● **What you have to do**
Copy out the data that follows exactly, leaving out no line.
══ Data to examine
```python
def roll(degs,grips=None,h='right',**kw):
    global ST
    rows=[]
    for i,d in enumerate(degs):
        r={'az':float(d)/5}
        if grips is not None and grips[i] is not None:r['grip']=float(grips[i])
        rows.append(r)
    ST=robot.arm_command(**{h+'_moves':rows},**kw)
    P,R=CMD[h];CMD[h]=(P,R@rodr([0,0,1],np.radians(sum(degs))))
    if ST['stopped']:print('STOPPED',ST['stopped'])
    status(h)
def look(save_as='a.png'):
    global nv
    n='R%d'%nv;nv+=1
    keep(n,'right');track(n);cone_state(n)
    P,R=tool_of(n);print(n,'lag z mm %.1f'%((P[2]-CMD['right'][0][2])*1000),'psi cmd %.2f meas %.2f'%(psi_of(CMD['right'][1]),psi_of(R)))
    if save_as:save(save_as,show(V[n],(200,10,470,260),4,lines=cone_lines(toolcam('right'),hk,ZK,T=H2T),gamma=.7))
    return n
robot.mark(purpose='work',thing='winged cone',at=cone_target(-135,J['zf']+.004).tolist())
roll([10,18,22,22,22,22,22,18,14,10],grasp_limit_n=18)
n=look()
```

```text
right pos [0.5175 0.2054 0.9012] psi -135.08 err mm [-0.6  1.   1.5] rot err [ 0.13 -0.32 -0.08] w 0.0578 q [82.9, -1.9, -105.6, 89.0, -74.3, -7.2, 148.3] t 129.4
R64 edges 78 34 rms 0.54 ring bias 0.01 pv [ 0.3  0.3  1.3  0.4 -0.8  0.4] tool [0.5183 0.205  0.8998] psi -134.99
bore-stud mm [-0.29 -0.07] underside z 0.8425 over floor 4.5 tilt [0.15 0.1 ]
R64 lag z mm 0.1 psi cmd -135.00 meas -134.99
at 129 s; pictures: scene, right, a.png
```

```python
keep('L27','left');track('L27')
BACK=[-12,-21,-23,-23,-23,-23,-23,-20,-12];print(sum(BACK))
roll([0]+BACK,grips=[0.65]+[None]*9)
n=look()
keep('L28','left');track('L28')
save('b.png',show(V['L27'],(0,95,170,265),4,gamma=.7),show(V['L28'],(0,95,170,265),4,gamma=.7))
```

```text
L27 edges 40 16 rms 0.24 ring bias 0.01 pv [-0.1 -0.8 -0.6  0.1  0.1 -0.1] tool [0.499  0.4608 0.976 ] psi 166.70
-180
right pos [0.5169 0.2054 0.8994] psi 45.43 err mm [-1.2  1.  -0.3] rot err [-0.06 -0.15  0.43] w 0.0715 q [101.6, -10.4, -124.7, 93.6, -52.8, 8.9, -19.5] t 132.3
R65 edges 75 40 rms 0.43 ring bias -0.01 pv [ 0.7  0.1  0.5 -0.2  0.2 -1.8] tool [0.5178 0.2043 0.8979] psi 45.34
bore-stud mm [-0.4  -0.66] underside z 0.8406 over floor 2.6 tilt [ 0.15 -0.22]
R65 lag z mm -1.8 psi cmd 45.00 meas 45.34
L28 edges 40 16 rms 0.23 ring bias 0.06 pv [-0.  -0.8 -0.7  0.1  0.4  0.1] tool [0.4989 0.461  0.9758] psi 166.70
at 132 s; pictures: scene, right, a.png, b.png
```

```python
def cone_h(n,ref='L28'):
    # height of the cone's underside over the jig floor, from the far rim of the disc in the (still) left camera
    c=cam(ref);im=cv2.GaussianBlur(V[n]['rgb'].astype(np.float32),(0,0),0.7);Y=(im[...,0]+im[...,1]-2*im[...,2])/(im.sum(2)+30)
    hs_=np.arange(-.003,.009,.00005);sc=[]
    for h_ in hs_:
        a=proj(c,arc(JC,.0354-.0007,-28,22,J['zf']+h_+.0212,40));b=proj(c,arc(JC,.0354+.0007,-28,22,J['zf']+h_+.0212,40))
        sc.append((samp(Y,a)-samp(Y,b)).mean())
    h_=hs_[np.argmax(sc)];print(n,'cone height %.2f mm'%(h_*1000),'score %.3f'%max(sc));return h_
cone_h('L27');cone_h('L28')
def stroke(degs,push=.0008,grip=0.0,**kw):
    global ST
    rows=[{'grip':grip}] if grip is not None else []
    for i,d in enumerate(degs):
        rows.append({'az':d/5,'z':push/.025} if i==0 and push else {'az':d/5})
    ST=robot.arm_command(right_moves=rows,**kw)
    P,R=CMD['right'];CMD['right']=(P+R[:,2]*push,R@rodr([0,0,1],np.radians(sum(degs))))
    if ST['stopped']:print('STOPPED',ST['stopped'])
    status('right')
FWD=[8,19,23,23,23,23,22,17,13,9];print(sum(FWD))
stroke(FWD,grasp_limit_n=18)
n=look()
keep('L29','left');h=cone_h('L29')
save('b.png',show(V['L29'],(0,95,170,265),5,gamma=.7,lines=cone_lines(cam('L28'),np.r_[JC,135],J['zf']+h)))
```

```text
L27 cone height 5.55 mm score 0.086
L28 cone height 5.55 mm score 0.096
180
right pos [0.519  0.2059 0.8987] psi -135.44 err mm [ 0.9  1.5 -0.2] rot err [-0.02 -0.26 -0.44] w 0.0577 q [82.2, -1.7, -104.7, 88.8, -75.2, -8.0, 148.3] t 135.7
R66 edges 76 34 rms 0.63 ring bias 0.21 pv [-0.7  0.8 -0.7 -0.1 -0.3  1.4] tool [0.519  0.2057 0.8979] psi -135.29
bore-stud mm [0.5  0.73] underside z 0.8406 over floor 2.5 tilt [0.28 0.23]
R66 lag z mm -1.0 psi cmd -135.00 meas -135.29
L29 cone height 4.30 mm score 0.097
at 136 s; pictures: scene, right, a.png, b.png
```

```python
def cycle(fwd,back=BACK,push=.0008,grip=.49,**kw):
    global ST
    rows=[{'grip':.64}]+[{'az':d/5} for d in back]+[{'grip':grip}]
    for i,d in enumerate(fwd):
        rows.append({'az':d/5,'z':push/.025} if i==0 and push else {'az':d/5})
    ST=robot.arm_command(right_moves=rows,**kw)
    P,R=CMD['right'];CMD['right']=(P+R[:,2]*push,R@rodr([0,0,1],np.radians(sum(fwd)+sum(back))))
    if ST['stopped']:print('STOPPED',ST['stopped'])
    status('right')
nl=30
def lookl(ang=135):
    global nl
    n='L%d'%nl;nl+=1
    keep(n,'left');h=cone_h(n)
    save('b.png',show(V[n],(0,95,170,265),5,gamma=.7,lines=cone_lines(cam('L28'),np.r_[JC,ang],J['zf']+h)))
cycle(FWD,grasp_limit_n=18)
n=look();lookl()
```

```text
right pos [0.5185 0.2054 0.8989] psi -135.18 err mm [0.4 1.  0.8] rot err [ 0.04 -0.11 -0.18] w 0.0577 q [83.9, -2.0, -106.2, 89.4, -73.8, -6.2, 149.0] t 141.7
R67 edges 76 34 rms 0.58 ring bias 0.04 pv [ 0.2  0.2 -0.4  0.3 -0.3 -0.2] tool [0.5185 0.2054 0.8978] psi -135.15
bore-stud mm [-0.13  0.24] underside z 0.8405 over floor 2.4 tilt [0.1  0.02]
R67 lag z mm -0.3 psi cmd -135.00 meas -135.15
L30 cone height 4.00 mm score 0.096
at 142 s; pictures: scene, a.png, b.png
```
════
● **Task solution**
```python
def roll(degs,grips=None,h='right',**kw):
    global ST
    rows=[]
    for i,d in enumerate(degs):
        r={'az':float(d)/5}
        if grips is not None and grips[i] is not None:r['grip']=float(grips[i])
        rows.append(r)
    ST=robot.arm_command(**{h+'_moves':rows},**kw)
    P,R=CMD[h];CMD[h]=(P,R@rodr([0,0,1],np.radians(sum(degs))))
    if ST['stopped']:print('STOPPED',ST['stopped'])
    status(h)
def look(save_as='a.png'):
    global nv
    n='R%d'%nv;nv+=1
    keep(n,'right');track(n);cone_state(n)
    P,R=tool_of(n);print(n,'lag z mm %.1f'%((P[2]-CMD['right'][0][2])*1000),'psi cmd %.2f meas %.2f'%(psi_of(CMD['right'][1]),psi_of(R)))
    if save_as:save(save_as,show(V[n],(200,10,470,260),4,lines=cone_lines(toolcam('right'),hk,ZK,T=H2T),gamma=.7))
    return n
robot.mark(purpose='work',thing='winged cone',at=cone_target(-135,J['zf']+.004).tolist())
roll([10,18,22,22,22,22,22,18,14,10],grasp_limit_n=18)
n=look()
```

```text
right pos [0.5175 0.2054 0.9012] psi -135.08 err mm [-0.6  1.   1.5] rot err [ 0.13 -0.32 -0.08] w 0.0578 q [82.9, -1.9, -105.6, 89.0, -74.3, -7.2, 148.3] t 129.4
R64 edges 78 34 rms 0.54 ring bias 0.01 pv [ 0.3  0.3  1.3  0.4 -0.8  0.4] tool [0.5183 0.205  0.8998] psi -134.99
bore-stud mm [-0.29 -0.07] underside z 0.8425 over floor 4.5 tilt [0.15 0.1 ]
R64 lag z mm 0.1 psi cmd -135.00 meas -134.99
at 129 s; pictures: scene, right, a.png
```

```python
keep('L27','left');track('L27')
BACK=[-12,-21,-23,-23,-23,-23,-23,-20,-12];print(sum(BACK))
roll([0]+BACK,grips=[0.65]+[None]*9)
n=look()
keep('L28','left');track('L28')
save('b.png',show(V['L27'],(0,95,170,265),4,gamma=.7),show(V['L28'],(0,95,170,265),4,gamma=.7))
```

```text
L27 edges 40 16 rms 0.24 ring bias 0.01 pv [-0.1 -0.8 -0.6  0.1  0.1 -0.1] tool [0.499  0.4608 0.976 ] psi 166.70
-180
right pos [0.5169 0.2054 0.8994] psi 45.43 err mm [-1.2  1.  -0.3] rot err [-0.06 -0.15  0.43] w 0.0715 q [101.6, -10.4, -124.7, 93.6, -52.8, 8.9, -19.5] t 132.3
R65 edges 75 40 rms 0.43 ring bias -0.01 pv [ 0.7  0.1  0.5 -0.2  0.2 -1.8] tool [0.5178 0.2043 0.8979] psi 45.34
bore-stud mm [-0.4  -0.66] underside z 0.8406 over floor 2.6 tilt [ 0.15 -0.22]
R65 lag z mm -1.8 psi cmd 45.00 meas 45.34
L28 edges 40 16 rms 0.23 ring bias 0.06 pv [-0.  -0.8 -0.7  0.1  0.4  0.1] tool [0.4989 0.461  0.9758] psi 166.70
at 132 s; pictures: scene, right, a.png, b.png
```

```python
def cone_h(n,ref='L28'):
    # height of the cone's underside over the jig floor, from the far rim of the disc in the (still) left camera
    c=cam(ref);im=cv2.GaussianBlur(V[n]['rgb'].astype(np.float32),(0,0),0.7);Y=(im[...,0]+im[...,1]-2*im[...,2])/(im.sum(2)+30)
    hs_=np.arange(-.003,.009,.00005);sc=[]
    for h_ in hs_:
        a=proj(c,arc(JC,.0354-.0007,-28,22,J['zf']+h_+.0212,40));b=proj(c,arc(JC,.0354+.0007,-28,22,J['zf']+h_+.0212,40))
        sc.append((samp(Y,a)-samp(Y,b)).mean())
    h_=hs_[np.argmax(sc)];print(n,'cone height %.2f mm'%(h_*1000),'score %.3f'%max(sc));return h_
cone_h('L27');cone_h('L28')
def stroke(degs,push=.0008,grip=0.0,**kw):
    global ST
    rows=[{'grip':grip}] if grip is not None else []
    for i,d in enumerate(degs):
        rows.append({'az':d/5,'z':push/.025} if i==0 and push else {'az':d/5})
    ST=robot.arm_command(right_moves=rows,**kw)
    P,R=CMD['right'];CMD['right']=(P+R[:,2]*push,R@rodr([0,0,1],np.radians(sum(degs))))
    if ST['stopped']:print('STOPPED',ST['stopped'])
    status('right')
FWD=[8,19,23,23,23,23,22,17,13,9];print(sum(FWD))
stroke(FWD,grasp_limit_n=18)
n=look()
keep('L29','left');h=cone_h('L29')
save('b.png',show(V['L29'],(0,95,170,265),5,gamma=.7,lines=cone_lines(cam('L28'),np.r_[JC,135],J['zf']+h)))
```

```text
L27 cone height 5.55 mm score 0.086
L28 cone height 5.55 mm score 0.096
180
right pos [0.519  0.2059 0.8987] psi -135.44 err mm [ 0.9  1.5 -0.2] rot err [-0.02 -0.26 -0.44] w 0.0577 q [82.2, -1.7, -104.7, 88.8, -75.2, -8.0, 148.3] t 135.7
R66 edges 76 34 rms 0.63 ring bias 0.21 pv [-0.7  0.8 -0.7 -0.1 -0.3  1.4] tool [0.519  0.2057 0.8979] psi -135.29
bore-stud mm [0.5  0.73] underside z 0.8406 over floor 2.5 tilt [0.28 0.23]
R66 lag z mm -1.0 psi cmd -135.00 meas -135.29
L29 cone height 4.30 mm score 0.097
at 136 s; pictures: scene, right, a.png, b.png
```

```python
def cycle(fwd,back=BACK,push=.0008,grip=.49,**kw):
    global ST
    rows=[{'grip':.64}]+[{'az':d/5} for d in back]+[{'grip':grip}]
    for i,d in enumerate(fwd):
        rows.append({'az':d/5,'z':push/.025} if i==0 and push else {'az':d/5})
    ST=robot.arm_command(right_moves=rows,**kw)
    P,R=CMD['right'];CMD['right']=(P+R[:,2]*push,R@rodr([0,0,1],np.radians(sum(fwd)+sum(back))))
    if ST['stopped']:print('STOPPED',ST['stopped'])
    status('right')
nl=30
def lookl(ang=135):
    global nl
    n='L%d'%nl;nl+=1
    keep(n,'left');h=cone_h(n)
    save('b.png',show(V[n],(0,95,170,265),5,gamma=.7,lines=cone_lines(cam('L28'),np.r_[JC,ang],J['zf']+h)))
cycle(FWD,grasp_limit_n=18)
n=look();lookl()
```

```text
right pos [0.5185 0.2054 0.8989] psi -135.18 err mm [0.4 1.  0.8] rot err [ 0.04 -0.11 -0.18] w 0.0577 q [83.9, -2.0, -106.2, 89.4, -73.8, -6.2, 149.0] t 141.7
R67 edges 76 34 rms 0.58 ring bias 0.04 pv [ 0.2  0.2 -0.4  0.3 -0.3 -0.2] tool [0.5185 0.2054 0.8978] psi -135.15
bore-stud mm [-0.13  0.24] underside z 0.8405 over floor 2.4 tilt [0.1  0.02]
R67 lag z mm -0.3 psi cmd -135.00 meas -135.15
L30 cone height 4.00 mm score 0.096
at 142 s; pictures: scene, a.png, b.png
```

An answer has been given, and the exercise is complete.